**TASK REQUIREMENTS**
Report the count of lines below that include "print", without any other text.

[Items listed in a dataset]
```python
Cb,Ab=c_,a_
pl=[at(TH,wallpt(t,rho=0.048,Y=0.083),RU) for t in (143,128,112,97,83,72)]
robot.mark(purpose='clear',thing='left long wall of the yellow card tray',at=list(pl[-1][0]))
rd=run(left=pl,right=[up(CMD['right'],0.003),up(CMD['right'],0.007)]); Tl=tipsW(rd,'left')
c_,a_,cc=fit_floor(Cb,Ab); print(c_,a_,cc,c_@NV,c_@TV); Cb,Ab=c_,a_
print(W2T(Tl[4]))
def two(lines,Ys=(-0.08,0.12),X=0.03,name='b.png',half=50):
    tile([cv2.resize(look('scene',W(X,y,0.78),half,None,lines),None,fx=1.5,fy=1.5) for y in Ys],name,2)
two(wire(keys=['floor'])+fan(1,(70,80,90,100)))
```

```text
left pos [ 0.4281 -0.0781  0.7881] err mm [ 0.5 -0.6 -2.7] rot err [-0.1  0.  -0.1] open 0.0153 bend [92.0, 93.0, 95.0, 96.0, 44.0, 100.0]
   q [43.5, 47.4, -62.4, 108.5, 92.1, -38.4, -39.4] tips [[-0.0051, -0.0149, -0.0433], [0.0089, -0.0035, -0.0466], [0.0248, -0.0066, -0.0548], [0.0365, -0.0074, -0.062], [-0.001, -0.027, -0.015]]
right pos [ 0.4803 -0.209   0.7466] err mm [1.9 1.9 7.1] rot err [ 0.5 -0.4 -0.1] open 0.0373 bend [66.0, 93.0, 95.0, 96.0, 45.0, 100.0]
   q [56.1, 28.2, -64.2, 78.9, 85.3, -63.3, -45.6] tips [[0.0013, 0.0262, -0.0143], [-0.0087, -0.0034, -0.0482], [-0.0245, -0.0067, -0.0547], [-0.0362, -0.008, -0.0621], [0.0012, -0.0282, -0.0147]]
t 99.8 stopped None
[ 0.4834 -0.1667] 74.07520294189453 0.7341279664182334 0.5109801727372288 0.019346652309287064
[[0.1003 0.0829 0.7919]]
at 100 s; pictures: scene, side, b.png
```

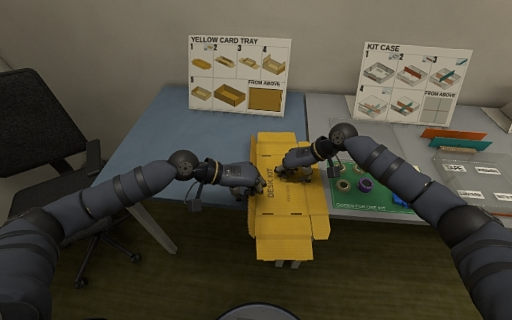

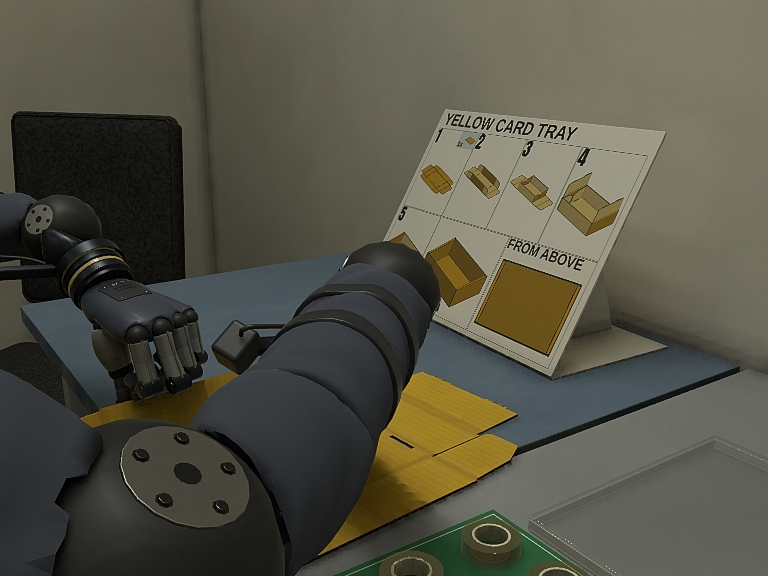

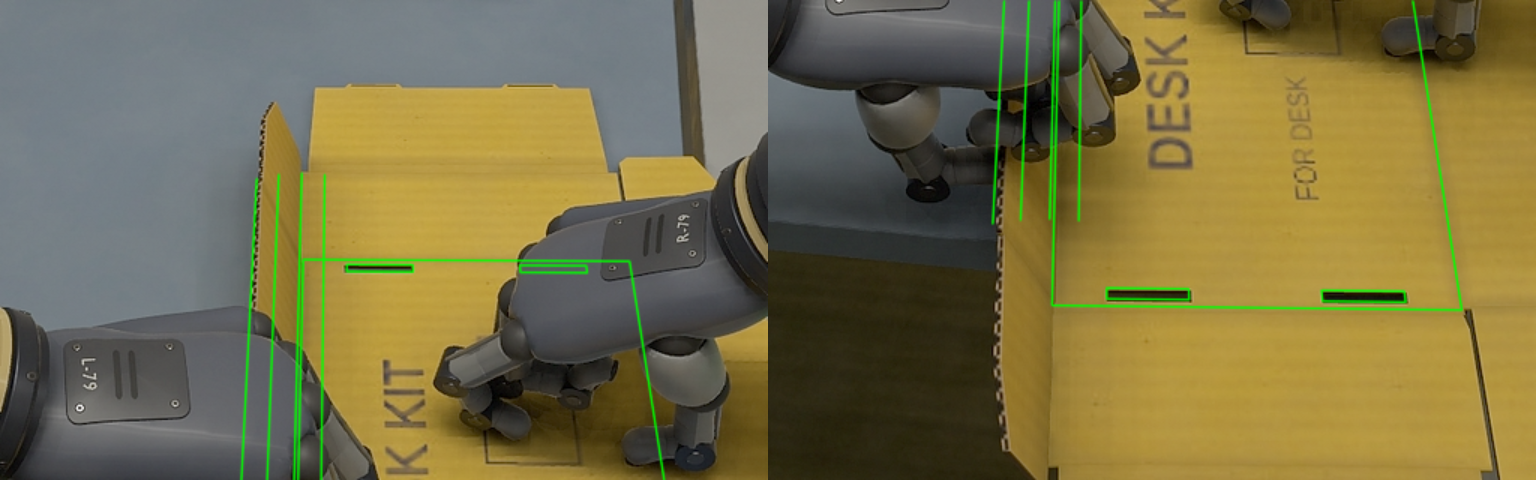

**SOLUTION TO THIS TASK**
2